Les Démoniaques dans l’art/p48

La bibliothèque libre.


SAINT BENOIT GUÉRISSANT UN POSSÉDÉ

FRESQUE DE LOUIS CARRACHE (NÉ EN 1551, MORT EN 1619). CLOÎTRE SAINT-MICHEL IN BOSCO, À BOLOGNE

L’École bolonaise nous donne deux représentations de démoniaques, deux fresques, l’une de la main de Louis Carrache, l’autre du Dominiquin son élève. Nous n’avons pas ici à apprécier dans son ensemble l’œuvre des Carrache, dont la fortune a subi des alternatives si diverses, ni à établir, à ce point de vue, de parallèle entre le maître et l’élève.
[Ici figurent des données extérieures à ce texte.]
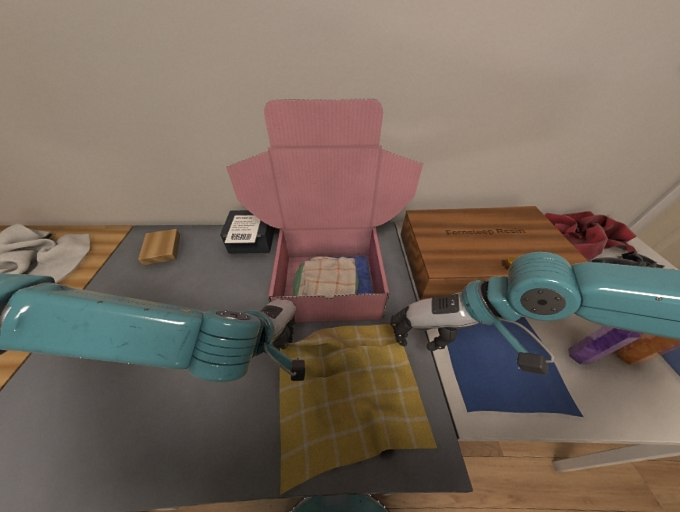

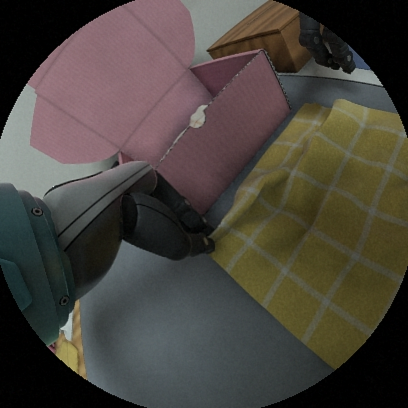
Néanmoins la comparaison s’impose entre les deux peintres qui traitent un même sujet, et peut-être les considérations dans lesquelles nous allons entrer fourniront-elles à la critique de nouveaux éléments d’appréciation.


SAINT BENOÎT GUÉRISSANT UN POSSÉDÉ
Dessin au trait d’après une photographie de Simone Cantarini d’après une fresque de Louis Carache, dans le cloître de Saint-Michel in Bosco, à Bologne [1].

La fresque de Louis Carrache est dans le cloître de Saint-Michel in Bosco, à Bologne. Elle représente saint Benoit guérissant un possédé. L’énergumène se débat, maintenu et porté par deux hommes. Le désordre des vêtements qui laissent la poitrine à nu, les mouvements . désordonnés des jambes et la saillie de la langue sont, à notre avis, les points les plus intéressants et qui méritent d’être signalés. Mais les membres supérieurs, les mains ouvertes tendues la paume en avant, ont une attitude absolument opposée à toute idée de convulsion ; la figure elle-même, à part la saillie de la langue déjà signalée, n’offre aucun trait caractéristique ; enfin les membres inférieurs, malgré leur agitation apparente, ne portent aucune marque tant soit peu précise des spasmes ou contractures habituels aux crises démoniaques. Qu’il y a loin entre cette figure prétentieuse et pleine d’emphase et le jeune possédé du Dominiquin dont l’attitude si simple et cependant si vraie nous montre — avec les yeux convulsés en haut, le renversement rigide de tout le corps en arrière, l’extension forcée des pieds — des signes absolument typiques et conformes à la réalité.

Nous n’hésitons donc pas à placer, à notre point de vue spécial, le possédé du Dominiquin

bien au-dessus de celui de Louis Carrache.

  1. Nous devons cette photographie à l’obligeance du Dr Tommaso-Tommasi de Florence.